Phenelzine, a small organic compound mimicking the functions of cell adhesion molecule L1, promotes functional recovery after mouse spinal cord injury.

Background: Neural cell adhesion molecule L1 contributes to nervous system development and maintenance by promoting neuronal survival, neuritogenesis, axonal regrowth/sprouting, myelination, and synapse formation and plasticity.
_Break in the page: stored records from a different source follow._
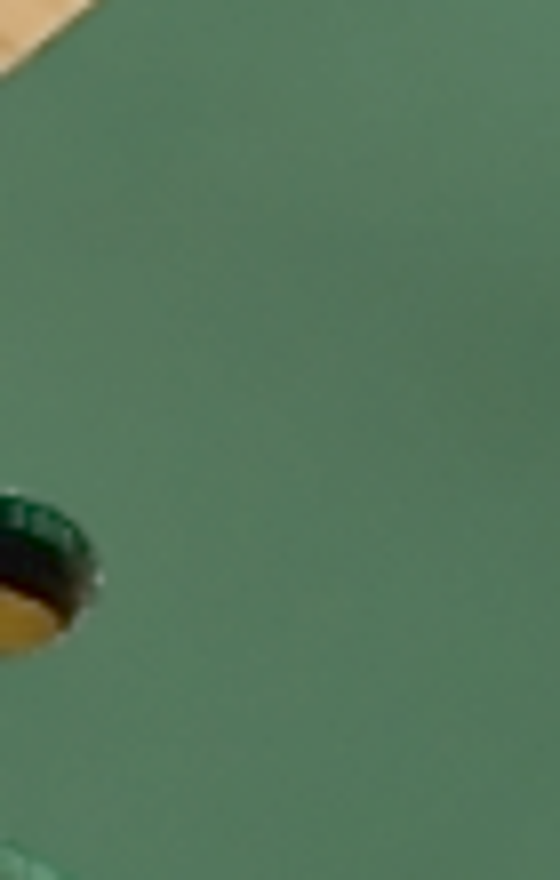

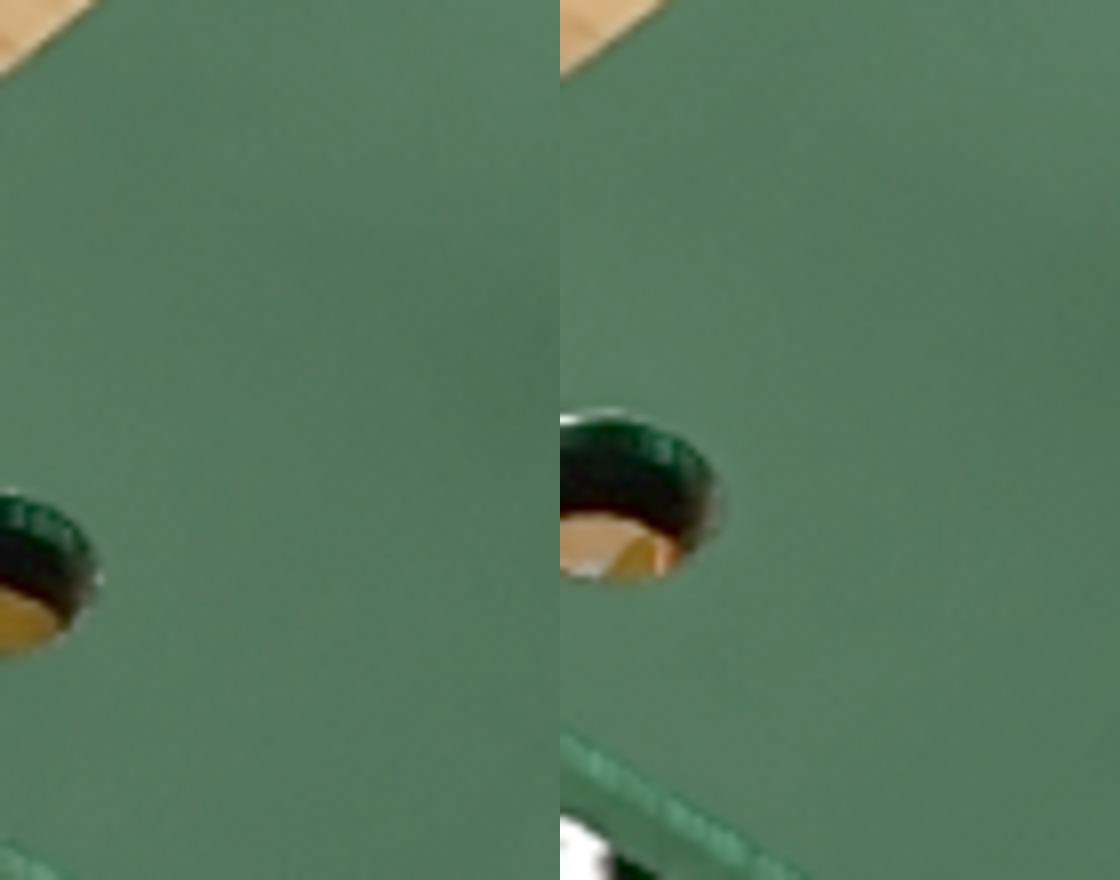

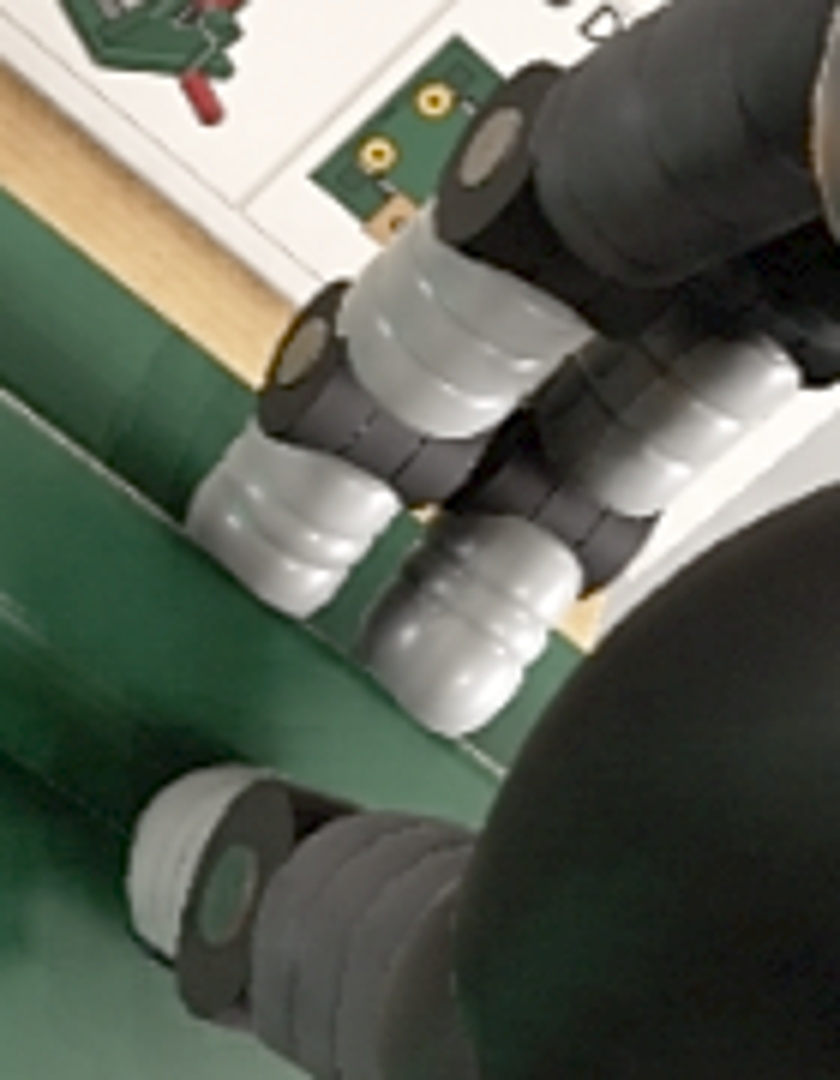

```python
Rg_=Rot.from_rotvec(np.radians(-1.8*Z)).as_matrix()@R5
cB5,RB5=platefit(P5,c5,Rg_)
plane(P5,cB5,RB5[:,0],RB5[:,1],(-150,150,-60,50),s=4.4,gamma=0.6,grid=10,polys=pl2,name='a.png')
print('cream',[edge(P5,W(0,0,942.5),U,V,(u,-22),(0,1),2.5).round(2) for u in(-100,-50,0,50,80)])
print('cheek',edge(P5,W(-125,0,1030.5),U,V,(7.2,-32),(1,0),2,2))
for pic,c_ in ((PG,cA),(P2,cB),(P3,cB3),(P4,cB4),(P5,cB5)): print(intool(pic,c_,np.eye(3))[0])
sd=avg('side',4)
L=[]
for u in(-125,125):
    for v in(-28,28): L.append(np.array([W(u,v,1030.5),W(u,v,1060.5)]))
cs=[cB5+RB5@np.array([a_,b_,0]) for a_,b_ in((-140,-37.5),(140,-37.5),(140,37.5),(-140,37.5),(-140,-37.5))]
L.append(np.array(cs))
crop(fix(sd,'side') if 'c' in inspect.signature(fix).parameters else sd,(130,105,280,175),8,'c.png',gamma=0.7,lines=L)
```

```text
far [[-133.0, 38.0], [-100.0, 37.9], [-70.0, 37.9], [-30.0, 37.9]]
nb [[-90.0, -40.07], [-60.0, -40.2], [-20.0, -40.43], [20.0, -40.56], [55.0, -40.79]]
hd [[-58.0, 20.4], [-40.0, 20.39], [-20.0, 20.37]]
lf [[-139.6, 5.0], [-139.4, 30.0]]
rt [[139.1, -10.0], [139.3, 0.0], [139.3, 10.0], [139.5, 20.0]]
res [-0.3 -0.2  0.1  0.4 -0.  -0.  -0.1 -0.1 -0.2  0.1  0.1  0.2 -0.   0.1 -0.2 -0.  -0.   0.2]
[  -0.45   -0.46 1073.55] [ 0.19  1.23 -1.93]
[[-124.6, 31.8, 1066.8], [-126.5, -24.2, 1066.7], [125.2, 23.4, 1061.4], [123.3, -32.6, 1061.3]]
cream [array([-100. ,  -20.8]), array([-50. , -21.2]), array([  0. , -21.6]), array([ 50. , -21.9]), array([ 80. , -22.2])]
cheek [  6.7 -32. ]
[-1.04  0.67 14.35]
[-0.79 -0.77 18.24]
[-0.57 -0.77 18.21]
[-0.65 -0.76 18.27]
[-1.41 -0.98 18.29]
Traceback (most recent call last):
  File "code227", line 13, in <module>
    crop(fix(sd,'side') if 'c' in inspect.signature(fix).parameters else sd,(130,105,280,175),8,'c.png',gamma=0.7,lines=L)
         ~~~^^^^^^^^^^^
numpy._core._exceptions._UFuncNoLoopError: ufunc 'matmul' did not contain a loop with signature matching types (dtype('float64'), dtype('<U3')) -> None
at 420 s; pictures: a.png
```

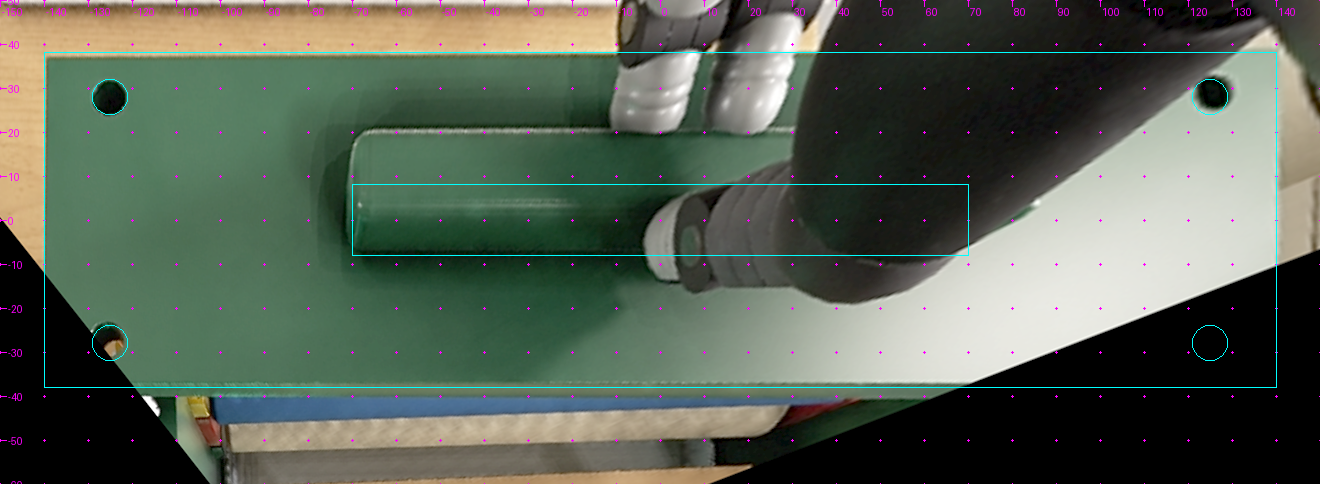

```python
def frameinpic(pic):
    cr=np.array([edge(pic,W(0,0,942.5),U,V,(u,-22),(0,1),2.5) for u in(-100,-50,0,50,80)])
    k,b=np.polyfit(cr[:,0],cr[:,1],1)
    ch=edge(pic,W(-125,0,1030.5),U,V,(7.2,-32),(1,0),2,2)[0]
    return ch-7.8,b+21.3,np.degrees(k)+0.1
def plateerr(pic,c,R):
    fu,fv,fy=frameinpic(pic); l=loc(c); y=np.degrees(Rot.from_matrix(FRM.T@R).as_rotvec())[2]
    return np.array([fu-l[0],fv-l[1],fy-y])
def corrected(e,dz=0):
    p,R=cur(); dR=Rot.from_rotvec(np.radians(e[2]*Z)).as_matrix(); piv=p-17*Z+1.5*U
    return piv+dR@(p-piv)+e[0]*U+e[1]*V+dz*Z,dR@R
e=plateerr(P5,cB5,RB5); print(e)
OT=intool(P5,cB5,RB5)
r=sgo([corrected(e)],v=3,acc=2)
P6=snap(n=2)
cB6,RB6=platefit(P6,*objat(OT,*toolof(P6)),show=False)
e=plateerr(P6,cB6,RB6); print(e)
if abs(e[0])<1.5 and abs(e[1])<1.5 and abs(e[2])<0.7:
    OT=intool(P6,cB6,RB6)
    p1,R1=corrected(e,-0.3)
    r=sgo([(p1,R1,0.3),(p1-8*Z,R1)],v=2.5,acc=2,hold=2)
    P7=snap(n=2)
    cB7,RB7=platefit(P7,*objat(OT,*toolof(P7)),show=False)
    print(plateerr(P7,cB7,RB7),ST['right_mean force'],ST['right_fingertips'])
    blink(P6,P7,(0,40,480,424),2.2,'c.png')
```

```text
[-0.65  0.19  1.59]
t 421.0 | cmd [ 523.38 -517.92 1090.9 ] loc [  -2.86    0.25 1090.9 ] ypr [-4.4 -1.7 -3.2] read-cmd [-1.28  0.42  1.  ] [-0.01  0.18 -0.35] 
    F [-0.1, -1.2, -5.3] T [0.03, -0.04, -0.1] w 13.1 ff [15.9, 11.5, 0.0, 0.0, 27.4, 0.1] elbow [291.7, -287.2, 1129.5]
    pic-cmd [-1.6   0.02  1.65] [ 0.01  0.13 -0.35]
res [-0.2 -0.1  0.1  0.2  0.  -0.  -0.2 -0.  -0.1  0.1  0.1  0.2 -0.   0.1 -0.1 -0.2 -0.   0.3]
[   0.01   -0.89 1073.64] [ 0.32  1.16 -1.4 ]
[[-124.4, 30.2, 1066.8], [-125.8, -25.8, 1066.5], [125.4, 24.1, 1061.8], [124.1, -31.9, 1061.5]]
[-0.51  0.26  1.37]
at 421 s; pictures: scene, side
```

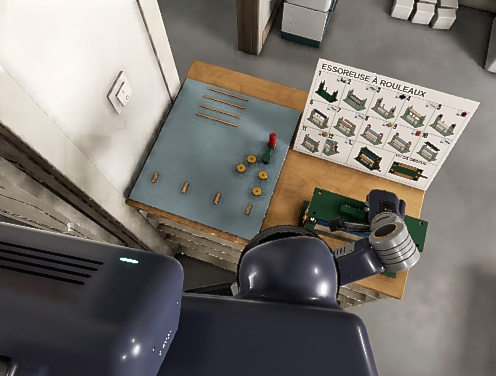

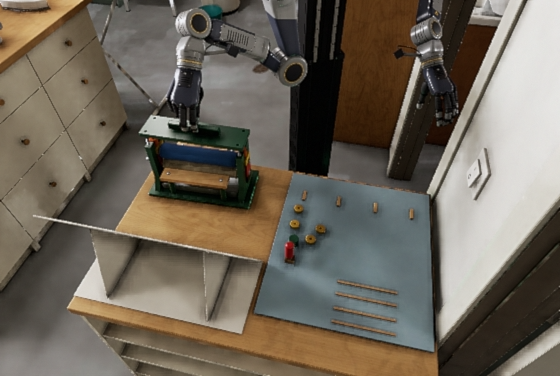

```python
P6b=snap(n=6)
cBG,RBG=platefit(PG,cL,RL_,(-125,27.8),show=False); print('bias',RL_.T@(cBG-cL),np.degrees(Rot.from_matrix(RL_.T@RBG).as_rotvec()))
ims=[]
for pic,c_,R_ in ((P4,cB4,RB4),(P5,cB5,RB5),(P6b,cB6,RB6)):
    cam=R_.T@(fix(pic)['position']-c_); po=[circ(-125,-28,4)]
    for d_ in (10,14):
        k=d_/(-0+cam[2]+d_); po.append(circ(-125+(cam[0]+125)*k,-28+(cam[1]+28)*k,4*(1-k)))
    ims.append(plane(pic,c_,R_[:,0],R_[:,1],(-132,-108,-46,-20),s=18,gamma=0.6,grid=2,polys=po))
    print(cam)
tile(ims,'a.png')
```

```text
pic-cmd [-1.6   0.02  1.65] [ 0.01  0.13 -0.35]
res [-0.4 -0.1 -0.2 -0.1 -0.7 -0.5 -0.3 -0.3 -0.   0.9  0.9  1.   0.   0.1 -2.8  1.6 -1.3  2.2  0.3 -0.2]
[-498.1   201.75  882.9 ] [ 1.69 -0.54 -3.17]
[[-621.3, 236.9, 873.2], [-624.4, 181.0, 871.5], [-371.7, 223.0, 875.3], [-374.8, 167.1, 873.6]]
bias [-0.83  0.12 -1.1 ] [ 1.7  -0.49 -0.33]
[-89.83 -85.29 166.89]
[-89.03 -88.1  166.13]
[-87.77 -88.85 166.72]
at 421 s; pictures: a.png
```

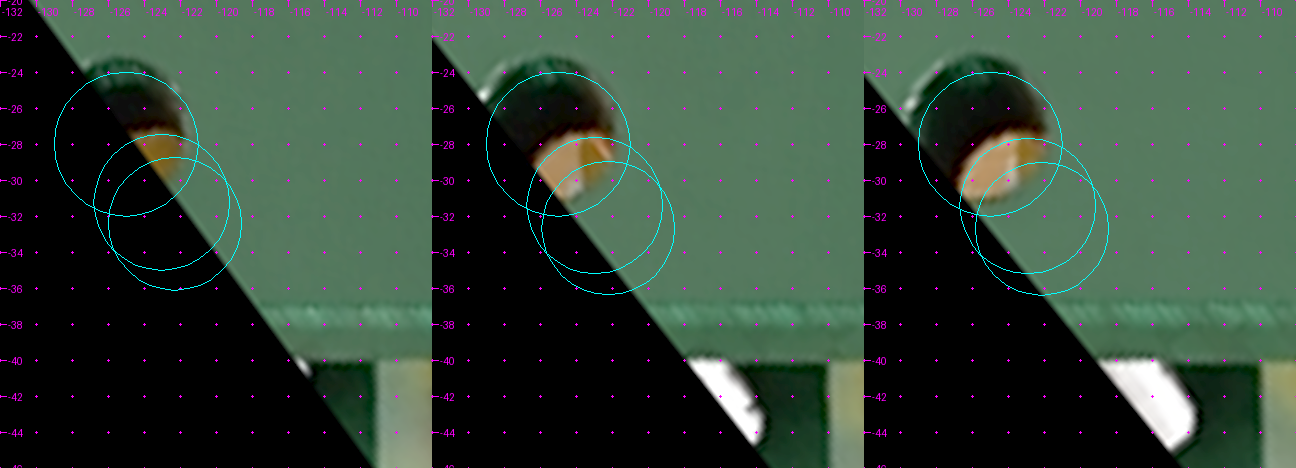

L1 also enhances recovery after spinal cord injury and ameliorates neurodegenerative processes in experimental rodent models. Aiming for clinical translation of L1 into therapy we screened for and functionally characterized in vitro the small organic molecule phenelzine, which mimics characteristic L1 functions. Objective: The present study was designed to evaluate the potential of this compound in vivo in a mouse model of spinal cord injury. Methods and Results: In mice, intraperitoneal injection of phenelzine immediately after severe thoracic compression, and thereafter once daily for 6 weeks, improved hind limb function, reduced astrogliosis and promoted axonal regrowth/sprouting at 4 and 5 weeks after spinal cord injury compared to vehicle control-treated mice. Phenelzine application upregulated Ll expression in the spinal cord and stimulated the cognate L1-mediated intracellular signaling cascades in the spinal cord tissue. Phenelzine-treated mice showed decreased levels of pro-inflammatory cytokines, such as interleukin-1 beta, interleukin-6, and tumor necrosis factor-alpha in the injured spinal cord during the acute phase of inflammation. Conclusions: This study provides new insights into the role of phenelzine in L1-mediated neural functions and modulation of inflammation. The combined results raise hopes that phenelzine may develop into a therapeutic agent for nervous system injuries.